Berlin-based Monique Recknagel persists on carefully crafting the output of her boutique Sonic Pieces imprint. She is extremely selective with each release that ends up being hand-crafted for beautifully put-together textile packaging, and that attention pays off. I think that nearly every one of the albums [approaching thirty-three entries in the catalogue, plus eleven more for the Pattern Series] has appeared on these pages, so it wouldn’t be an understatement to say that I’m an avid fan. It was indeed Monique who introduced us to the music of Nils Frahm, with the 2008 split with Library Tapes for the very first Sonic Pieces entry.
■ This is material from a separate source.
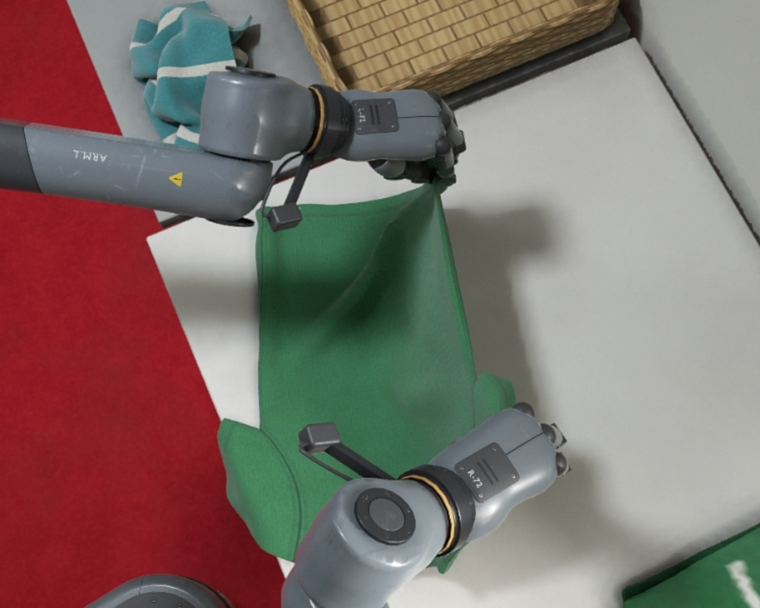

I can, of course, go on and keep on praising the releases, including those of Otto A Totland, Deaf Center, Hauschka et al., but let’s turn back to the new addition to the family. To Move is a new project by the trio of Anna Rose Carter (Moon Ate the Dark), Ed Hamilton (Dead Light) and Alex Kozobolis. For this same-titled debut, “four-handed piano meets analogue manipulations to absolute wondrous effect from the London-based friends.” Closely mic’ed and felted keys are met with soft-weaved lo-fi treatments, which carry on the melodies into the deep and spacious caverns of your mind. The ten short pieces, adding up to just a bit over half an hour in length, manage to transport the listener into an intimate and atmospheric place, with panoramic close-ups of the two acoustic instruments, which linger on long after their deteriorated echoes die down. I love the jazzy undertones and tape machines, which bring me back to Dictaphone, Jacaszek and Swod. “The intertwining pianos linger like lovers in unison, full of drift, rhythm and life; all while analogue electronics and tape manipulations degrade and move them from their original form and closer towards earth itself.” More than a few years in the making, the vinyl edition of To Move, which was just released on November 25th, is a must for every Sonic Pieces fan. And when the record ends, there is truly only one thing left to do. And that is to hit the “play” button again. Highly recommended!

36 & zakè

Stasis Sounds For Long​-​Distance Space Travel II

If the above-covered release, at only 30 minutes in length, was a concise tiny gem, then this 105-minute album is an expansive outer stellar drift. This is the second instalment of the appropriately titled Stasis Sounds For Long-Distance Space Travel, which first appeared back in 2020 [read this review] as is foreshadowed [and yet still, above expectations], Dennis Huddleston and Zach Frizzell, who record under their 36 and zakè monikers respectively, offer us a gorgeous soundtrack for an interplanetary voyage, even if that journey is within. Albeit the vinyl, which has already sold out as a Deep Space Blue and Red Magmasphere pressings, but is still available in a Gold Cosmos edition, features the six additional stages (to the first four offered up on the initial volume), for me, the cruise-controlled excursion sets into motion only at track seven. This is where, in a horizontal position, after the barely audible hypnotic clock-ticking dies down, I am finally at peace and prepared for the arrival. Here and now, long, wafting, splayed synth pads drone out with deep-breathing bass, sprinkled textures, and fully-immersive ambient atmospheres. I have indeed used this music for my afternoon naps [or long-distance travels, as I prefer to refer to them] and can attest to its opiate properties, which can be soothing and pensive, intriguing and calm. “Mission Control requested additional sound artefacts for all travellers that commenced their maiden voyage. Eighteen chapters of aural anaesthetics were dispatched to the travelling vessel. The mission was successful, the travellers received the transmission and can continue their journey through the outer reaches of space in hypersleep. These tracks are now declassified and available for public listening.” An absolute treasure of modern-day ambience, and I am only hopeful that the duo will continue leading us through vast outer space. Now out on Past Inside the Present [which is run and curated by Frizzell himself], an independent American label, which has really inspired and awed. Expect more surprises, announced very soon!